There’s not much guile in a heart that’s always singing songs.
You caught me—that’s Gaidhlig (Scottish Gaelic), not Gaeilge (Irish Gaelic, often just "Irish"). No matter; the Scots are the Irish who found boats. (The Australians are the Irish who got caught.)
As part of my ongoing Guile-Reduction Project, I wanted to share a handful of songs connected somehow to Ireland. I’m posting early so you have a chance to get music like this over the weekend.
The Rambles of Spring
Tommy Makem and Liam Clancy, singing at Bunratty Castle in 1981. Especially good if you’re still recovering from late-winter snow.
My Own Dear Native Land
A favorite (as if the others aren’t) not just because I’m a fan of Cherish the Ladies, but also because the singer is Detroit-born Cathie Ryan.
Mo Ghile Mear
Assembling the list, I didn’t expect to find this bunch of all-stars singing an Irish classic about a Scottish icon-Bonnie Prince Charlie. (Lyrics and translation here.)
‘Sé mo laoch, mo Ghile Mear,
‘Sé mo Chaesar, Ghile Mear,
Suan ná séan ní bhfuaireas féin
Ó chuaigh i gcéin mo Ghile Mear.
He is my hero, my dashing darling
He is my Caesar, dashing darling
I’ve had no rest from forebodings
since he went away, my darling…
The Green Fields of Canada
Mary Dillon’s acapella version of the emigrant song.
The sheep run unsheared and the land’s run to rushes
The handyman’s gone, and the winder of creels
Away across the ocean go journeyman tailors
And fiddlers that flicked out the old mountain reels…
(You can hear a lengthier version sung by Heidi Talbot, and I encourage you to; the site has ads you can avoid by shutting your eyes.)
Brid Óg Ní Mháille
Some might choose to advance to the 45-second mark to skip the intro and get right to the Corrs’ version (in Irish) of about a lost love. Still, the video maker did include English and Spanish translations.
Oh, Bridget O’Malley, you’ve left my heart breaking
You sent the death pangs of sorrow to pierce my heart sore
A hundred mean are craving for your breathtaking beauty
For certain, you’re the fairest of maidens in Oriel…
The Foggy Dew
Sinéad O’Connor and the Chieftains with perhaps the best-known song about the 1916 Rising in Dublin.

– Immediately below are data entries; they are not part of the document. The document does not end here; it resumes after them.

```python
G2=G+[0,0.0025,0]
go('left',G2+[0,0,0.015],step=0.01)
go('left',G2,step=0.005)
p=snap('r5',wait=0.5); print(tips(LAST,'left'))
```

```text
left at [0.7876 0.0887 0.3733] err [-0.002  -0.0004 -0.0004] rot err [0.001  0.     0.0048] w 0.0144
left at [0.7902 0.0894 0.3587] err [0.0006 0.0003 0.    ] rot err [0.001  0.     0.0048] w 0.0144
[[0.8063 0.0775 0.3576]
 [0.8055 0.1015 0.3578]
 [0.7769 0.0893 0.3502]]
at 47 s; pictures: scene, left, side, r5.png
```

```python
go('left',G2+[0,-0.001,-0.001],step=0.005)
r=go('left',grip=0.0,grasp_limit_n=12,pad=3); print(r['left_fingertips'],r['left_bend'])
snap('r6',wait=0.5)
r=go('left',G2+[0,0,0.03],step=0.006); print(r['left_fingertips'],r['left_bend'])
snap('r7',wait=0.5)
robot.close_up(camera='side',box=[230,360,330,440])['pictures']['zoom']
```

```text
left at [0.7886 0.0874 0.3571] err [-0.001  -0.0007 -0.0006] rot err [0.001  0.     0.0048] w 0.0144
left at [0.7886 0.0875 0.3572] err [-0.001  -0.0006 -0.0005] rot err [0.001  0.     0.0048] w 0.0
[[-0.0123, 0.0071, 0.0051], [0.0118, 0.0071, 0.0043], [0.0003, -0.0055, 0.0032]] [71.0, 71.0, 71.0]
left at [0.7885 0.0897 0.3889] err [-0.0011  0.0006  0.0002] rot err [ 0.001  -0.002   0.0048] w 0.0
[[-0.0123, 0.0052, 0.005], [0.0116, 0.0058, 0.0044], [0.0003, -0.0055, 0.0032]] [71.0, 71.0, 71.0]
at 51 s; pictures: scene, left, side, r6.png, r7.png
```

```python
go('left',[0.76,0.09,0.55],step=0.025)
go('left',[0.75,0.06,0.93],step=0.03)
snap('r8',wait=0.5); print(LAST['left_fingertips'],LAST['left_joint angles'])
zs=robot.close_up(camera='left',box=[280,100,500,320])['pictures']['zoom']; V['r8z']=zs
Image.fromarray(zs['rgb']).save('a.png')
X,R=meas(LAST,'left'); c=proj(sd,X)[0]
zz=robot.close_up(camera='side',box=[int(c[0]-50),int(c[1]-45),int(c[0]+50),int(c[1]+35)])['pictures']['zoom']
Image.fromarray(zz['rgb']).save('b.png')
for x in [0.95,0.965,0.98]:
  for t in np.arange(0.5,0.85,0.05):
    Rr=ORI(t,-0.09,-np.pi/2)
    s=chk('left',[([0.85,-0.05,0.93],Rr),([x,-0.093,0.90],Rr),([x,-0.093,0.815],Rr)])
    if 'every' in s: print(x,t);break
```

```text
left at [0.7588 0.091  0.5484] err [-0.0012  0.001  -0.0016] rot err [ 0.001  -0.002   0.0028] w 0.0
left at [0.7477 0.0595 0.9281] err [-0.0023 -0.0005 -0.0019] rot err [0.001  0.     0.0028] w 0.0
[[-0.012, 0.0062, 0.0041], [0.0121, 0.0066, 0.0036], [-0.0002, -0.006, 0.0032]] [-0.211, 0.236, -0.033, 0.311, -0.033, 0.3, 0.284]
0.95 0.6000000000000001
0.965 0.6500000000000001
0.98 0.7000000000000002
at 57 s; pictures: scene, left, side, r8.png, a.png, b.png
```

The bravest fell, and the requiem bell
Rang mournfully and clear
For those who died that Easter-tide
In the springing of the year.
An Mhaighdean Mhara
Mairéad Ní Mhaonaigh of Altan sings an old lament, The Mermaid. (Irish lyrics and English translation here.)
The Spanish Lady
Maighread and Triona Ni Dhomhnaill singing a ballad filled with Dublin place names-and with numbers.
Raglan Road
More Dublin place names in Patrick Kavanagh’s song. Performers include Donal Lunny on bouzouki (nearly as Irish as the bodhran), Liam O’Flynn on the uillean pipes, Sean Keane on fiddle, and vocals from Mark Knopfler.
Jimmy Mo Mhíle Stór (Jimmy, My Thousand Treasures)
Cara Dillon singing an English version of this song about (yet another) far-away sailor. You get her rendition of The Verdant Braes of Skreen at no extra charge.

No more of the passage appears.